If my report seems terse, it was just my style of 'bug' reporting :) The library is extremely useful.

I'm currently trying to demodulate an analogue FM signal (I'm not a DSP expert...) and I'm confused by the demod having a complex input and then only providing a real output (with what seems to be half the number of samples). This was why I started digging into the documentation, but couldn't find a good explanation of the function.

Thanks for all the great work on the library!

jgaeddert commented 6 years ago

No worries! I didn't read your report as terse. And I really should be keeping up with API changes in the documentation, so I'm glad you pointed this out to me. I'm sure there are many more.

Pretty much everything in liquid-dsp uses complex baseband representation. This is done for a number of reasons, but the primary one being that it's much easier to represent and manipulate signals in this form. If you have a real-valued input, I suggest you first convert it to complex baseband with a Hilbert Transform (or by mixing and low-pass filtering).

The reason why the FM demodulator provides a real-valued output is because the information in FM is encoded in the signal's instantaneous frequency which is a real-valued signal.

I assume you're referencing the freqmodem documentation on the website?

simoninns commented 6 years ago

I'm using the hilbert transform to get my sample into complex baseband before sending it to the freqdem_demodulate function.

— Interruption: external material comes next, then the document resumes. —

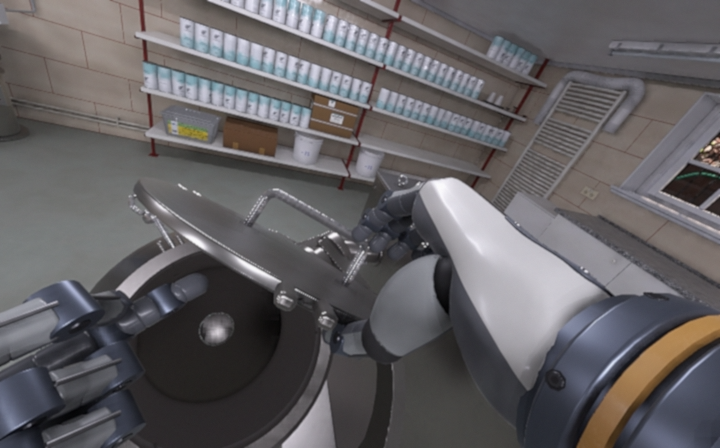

Perhaps I'm doing it wrong, but the hilbert transform takes 2 real samples for a single complex sample - then I demod it and get 1 real sample per complex sample in - which results in me having only half of the original real samples at the end of the process?

It was the freqmodem documentation that I was referring to and thanks for the prompt responses!

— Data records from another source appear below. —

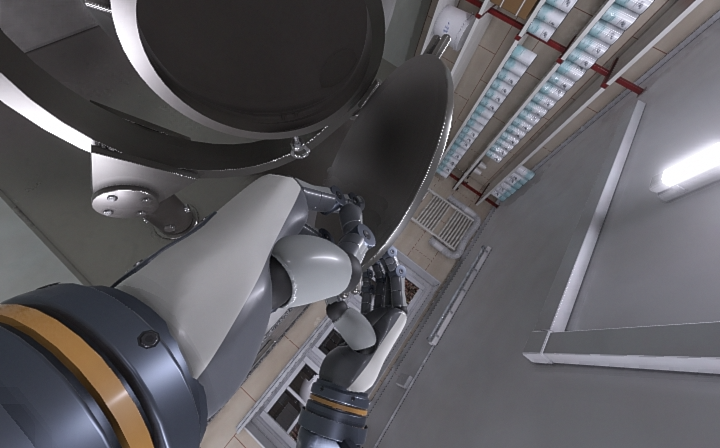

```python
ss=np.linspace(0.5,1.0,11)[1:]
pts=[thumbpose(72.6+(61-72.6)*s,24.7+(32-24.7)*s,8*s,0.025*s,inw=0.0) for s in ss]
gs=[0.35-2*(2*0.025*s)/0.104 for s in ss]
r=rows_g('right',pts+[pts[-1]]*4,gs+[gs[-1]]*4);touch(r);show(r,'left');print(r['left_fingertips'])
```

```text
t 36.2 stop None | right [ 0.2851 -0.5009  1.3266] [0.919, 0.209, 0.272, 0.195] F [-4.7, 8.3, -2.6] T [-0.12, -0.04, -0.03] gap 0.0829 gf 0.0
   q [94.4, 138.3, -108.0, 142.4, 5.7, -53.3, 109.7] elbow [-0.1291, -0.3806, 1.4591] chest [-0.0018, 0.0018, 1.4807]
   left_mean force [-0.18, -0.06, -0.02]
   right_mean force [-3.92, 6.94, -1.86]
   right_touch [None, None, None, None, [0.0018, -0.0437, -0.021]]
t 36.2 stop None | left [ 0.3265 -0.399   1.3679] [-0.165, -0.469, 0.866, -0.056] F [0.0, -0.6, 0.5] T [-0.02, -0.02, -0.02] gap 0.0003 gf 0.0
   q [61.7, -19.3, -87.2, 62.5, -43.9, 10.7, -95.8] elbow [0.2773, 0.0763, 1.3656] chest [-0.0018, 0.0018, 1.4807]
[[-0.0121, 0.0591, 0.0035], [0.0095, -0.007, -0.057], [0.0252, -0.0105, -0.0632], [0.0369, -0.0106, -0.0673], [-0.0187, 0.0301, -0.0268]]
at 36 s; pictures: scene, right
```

jgaeddert commented 6 years ago

This is correct. Although you could run the Hilbert transform without down-sampling 2:1 by using the firhilbf_c2r_execute() method. If you're having trouble with you program I can certainly help you debug it.

simoninns commented 6 years ago

Thanks for the offer of help; I shall have another play with it and get back to you if I hit the wall :) Happy new year!

jgaeddert commented 6 years ago

Good luck, and happy new year to you too! Shoot me an email (joseph@liquidsdr.org) if you need to send things directly.

simoninns commented 6 years ago

I have a quick question about the modulation factor:

I have a sample (real) captured at 32MHz. In the sample is analogue video in the range of 6.75 - 7.9 MHz, FM modulated at 7.1 MHz. The spec states the FM carrier deviation is +- 50 KHz.

I can see that the modulation factor is = Frequency deviation / Modulation frequency

But I don't seem to be able to get a number that works... My calculation gives me a modulation factor of 0.00704225 but I don't get any output with that setting. I suspect that I might be doing something very wrong :)

jgaeddert commented 6 years ago

You're on the right track. The modulation factor is actually relative to the sampling rate once the signal has been discretely sampled. So if your signal is sampled at 36 MHz with a center frequency of 7.1 MHz and a bandwidth of about 1.2 MHz, I would first mix your signal down to complex baseband (center it a 0 Hz), and then reduce the sample rate by a factor of maybe 9 so you have a sample rate of just 4 MHz. Then for a 50 kHz deviation you should use a modulation factor of 0.0125.

Keep in mind that the modulation factor is just a multiplier for the output signal to match the input scaling. I've never tried using the freqdem object for analog video, but it should work fine.

simoninns commented 6 years ago

Makes a lot of sense :) I'll give it a try; thanks for the advice!

simoninns commented 6 years ago

Sorry to be a pain, but can you tell me the right function to do the 'mix down with a centre frequency of 0'; is that an fft function? The resampling I can see in the docs, but I don't see the method to shift the frequency.